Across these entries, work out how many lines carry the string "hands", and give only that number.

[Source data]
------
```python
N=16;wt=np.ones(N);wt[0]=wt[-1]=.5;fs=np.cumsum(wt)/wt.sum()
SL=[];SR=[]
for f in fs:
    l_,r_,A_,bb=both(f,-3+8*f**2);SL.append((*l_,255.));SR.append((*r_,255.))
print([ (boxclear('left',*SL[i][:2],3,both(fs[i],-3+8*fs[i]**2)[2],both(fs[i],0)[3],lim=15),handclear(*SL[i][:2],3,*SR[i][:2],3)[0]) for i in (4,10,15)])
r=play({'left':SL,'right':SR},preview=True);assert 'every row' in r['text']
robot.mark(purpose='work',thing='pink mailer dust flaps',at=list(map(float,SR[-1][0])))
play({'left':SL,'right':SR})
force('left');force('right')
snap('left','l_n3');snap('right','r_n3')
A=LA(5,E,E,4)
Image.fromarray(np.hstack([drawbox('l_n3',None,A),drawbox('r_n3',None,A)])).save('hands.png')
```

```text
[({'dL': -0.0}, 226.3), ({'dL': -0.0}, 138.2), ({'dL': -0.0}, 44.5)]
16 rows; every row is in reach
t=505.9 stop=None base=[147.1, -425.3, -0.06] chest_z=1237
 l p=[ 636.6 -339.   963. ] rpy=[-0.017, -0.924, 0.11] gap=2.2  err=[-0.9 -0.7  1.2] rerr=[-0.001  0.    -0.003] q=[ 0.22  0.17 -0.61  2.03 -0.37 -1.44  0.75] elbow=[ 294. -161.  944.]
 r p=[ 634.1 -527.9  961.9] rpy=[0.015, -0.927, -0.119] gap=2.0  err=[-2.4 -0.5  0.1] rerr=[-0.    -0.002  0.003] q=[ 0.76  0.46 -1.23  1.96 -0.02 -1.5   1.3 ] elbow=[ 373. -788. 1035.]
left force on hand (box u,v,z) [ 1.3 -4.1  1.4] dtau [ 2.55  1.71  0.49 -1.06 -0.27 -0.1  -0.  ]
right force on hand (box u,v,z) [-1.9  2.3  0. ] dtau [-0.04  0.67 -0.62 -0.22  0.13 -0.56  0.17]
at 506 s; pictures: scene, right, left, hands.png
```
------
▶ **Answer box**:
2